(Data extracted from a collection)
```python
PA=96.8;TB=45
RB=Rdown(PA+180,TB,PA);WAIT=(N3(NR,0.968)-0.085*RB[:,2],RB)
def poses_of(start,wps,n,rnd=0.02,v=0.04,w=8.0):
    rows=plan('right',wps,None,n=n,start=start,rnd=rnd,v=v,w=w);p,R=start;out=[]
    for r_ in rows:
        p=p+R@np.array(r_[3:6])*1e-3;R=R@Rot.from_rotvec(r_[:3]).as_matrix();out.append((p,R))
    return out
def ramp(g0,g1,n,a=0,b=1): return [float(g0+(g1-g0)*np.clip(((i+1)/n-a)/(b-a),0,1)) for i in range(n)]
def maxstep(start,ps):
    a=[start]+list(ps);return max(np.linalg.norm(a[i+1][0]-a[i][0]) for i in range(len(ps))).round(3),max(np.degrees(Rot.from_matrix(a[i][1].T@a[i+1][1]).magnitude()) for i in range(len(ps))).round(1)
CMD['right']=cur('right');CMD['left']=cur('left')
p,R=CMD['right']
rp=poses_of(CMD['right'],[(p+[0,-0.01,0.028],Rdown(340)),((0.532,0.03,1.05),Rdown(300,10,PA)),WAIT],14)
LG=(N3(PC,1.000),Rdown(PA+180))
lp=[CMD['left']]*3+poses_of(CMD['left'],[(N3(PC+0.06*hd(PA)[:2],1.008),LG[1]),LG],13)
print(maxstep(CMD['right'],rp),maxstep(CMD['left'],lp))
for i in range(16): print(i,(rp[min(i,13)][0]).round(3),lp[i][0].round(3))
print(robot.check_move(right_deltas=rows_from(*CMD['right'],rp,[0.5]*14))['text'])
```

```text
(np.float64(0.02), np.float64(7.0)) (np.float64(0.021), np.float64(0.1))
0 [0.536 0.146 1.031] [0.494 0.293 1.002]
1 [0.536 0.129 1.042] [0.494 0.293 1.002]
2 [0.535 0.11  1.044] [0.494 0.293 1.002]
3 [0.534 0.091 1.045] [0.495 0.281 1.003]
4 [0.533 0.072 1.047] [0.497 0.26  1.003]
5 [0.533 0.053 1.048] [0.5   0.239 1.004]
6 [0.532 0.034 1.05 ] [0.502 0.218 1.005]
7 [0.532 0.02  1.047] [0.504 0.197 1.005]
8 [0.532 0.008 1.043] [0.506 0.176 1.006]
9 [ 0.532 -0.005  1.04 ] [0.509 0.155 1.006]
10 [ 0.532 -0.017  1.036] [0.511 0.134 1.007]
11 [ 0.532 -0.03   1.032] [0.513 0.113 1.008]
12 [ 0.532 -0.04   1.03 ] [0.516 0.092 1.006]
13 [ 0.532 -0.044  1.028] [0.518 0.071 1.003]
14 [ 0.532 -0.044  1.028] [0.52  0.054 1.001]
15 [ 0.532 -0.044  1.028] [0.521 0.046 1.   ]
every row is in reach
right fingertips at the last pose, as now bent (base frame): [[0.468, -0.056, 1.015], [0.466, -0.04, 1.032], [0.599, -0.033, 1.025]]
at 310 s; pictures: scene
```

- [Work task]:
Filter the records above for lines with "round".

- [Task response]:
    a=[start]+list(ps);return max(np.linalg.norm(a[i+1][0]-a[i][0]) for i in range(len(ps))).round(3),max(np.degrees(Rot.from_matrix(a[i][1].T@a[i+1][1]).magnitude()) for i in range(len(ps))).round(1)
for i in range(16): print(i,(rp[min(i,13)][0]).round(3),lp[i][0].round(3))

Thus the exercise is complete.